I'd also use Rumbas' date problem to your (possible) advantage by requiring a later republished date in the content header.
RC, that's exactly what I wouldn't want, because of the possibility you'd be supplanted in the results for your own content. What's the rationale behind that?
>> Couldn't you deliver content to competitors so they have a dupe content issue ?
That's more in their power than yours, surely? Even if they lift something char for char, they can avoid all dupe content issues by adding enough extra stuff to a given piece of content to escape the dupe filters
Surely you would allow content dist, but get the article rewritten 100%.
If you have % similarity as you say Brendon, I would not be happy.

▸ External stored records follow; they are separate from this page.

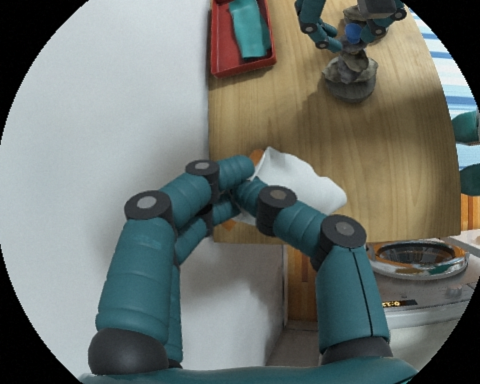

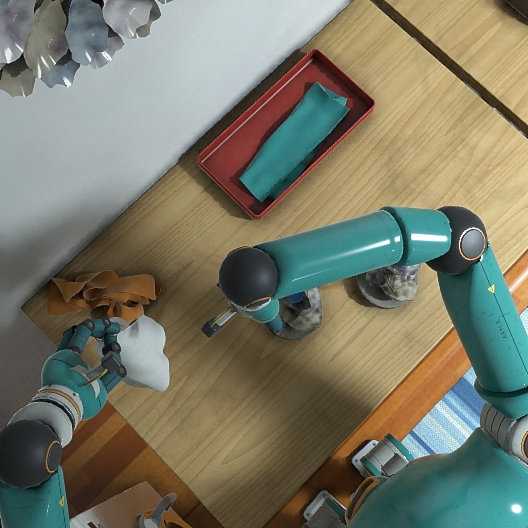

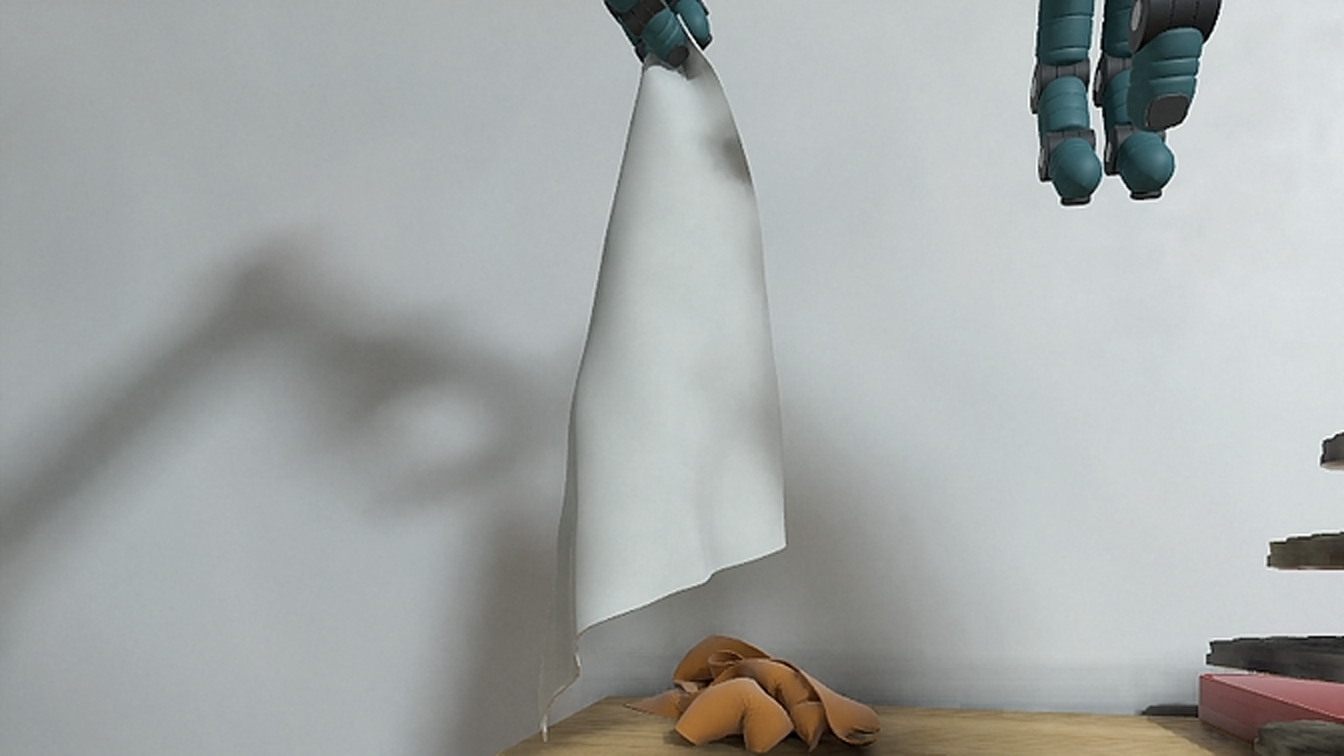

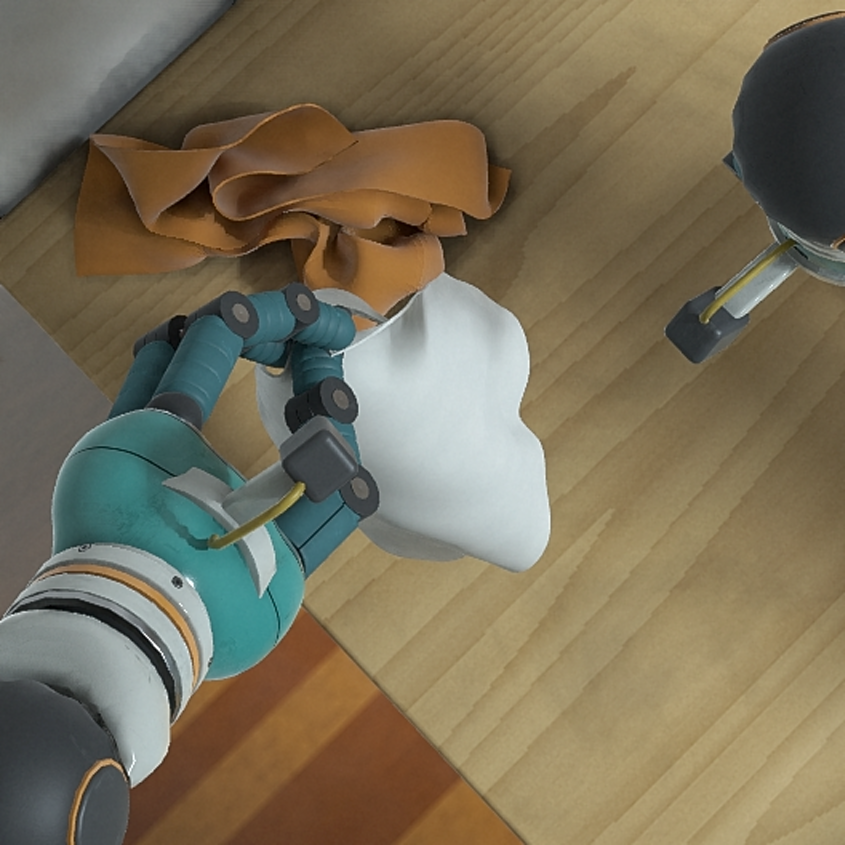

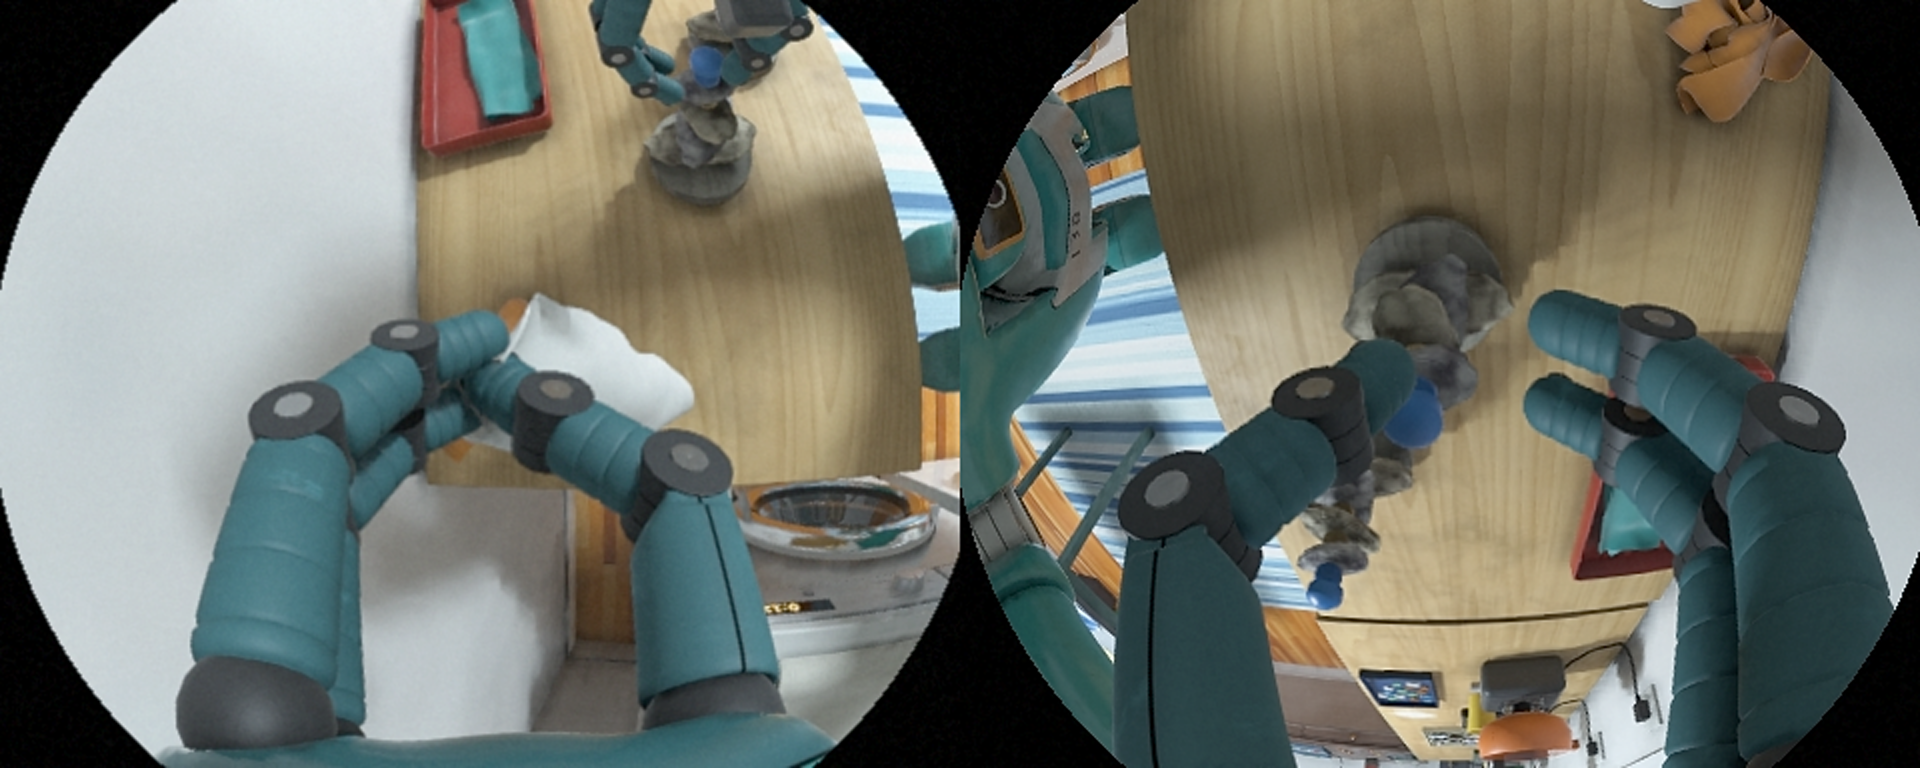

It's like the people that create datafeeds the same as their own descriptions. Big problems for the merchant, I outrank several this way, across a lot of products.
>Even if they lift something char for char, they can avoid all dupe content issues by adding enough extra stuff to a given piece of content to escape the dupe filters
>>rationale
My thinking assumes that the dup filter along with a prominent first-published date would keep the distributed articles subordinated. I'd force an absolute duplicate just to keep them from adding extra stuff.
This is all good advice, cheers.
Am going to go down the re-written route as syndicating our original content seems to carry too many risks. One thing I am unsure about though is what type of links to demand from the publishers of our re-written content in return for the free content. I was thinking of saying that they can only publish our content if the article includes the following line at the end:
"For more blah blah blah, <keyword link>, and blah blah blah, head to <home page link>."
Problem with this I feel is it's going to be the same anchor text for the incoming keyword link that Google sees over and over again and may look suspicious.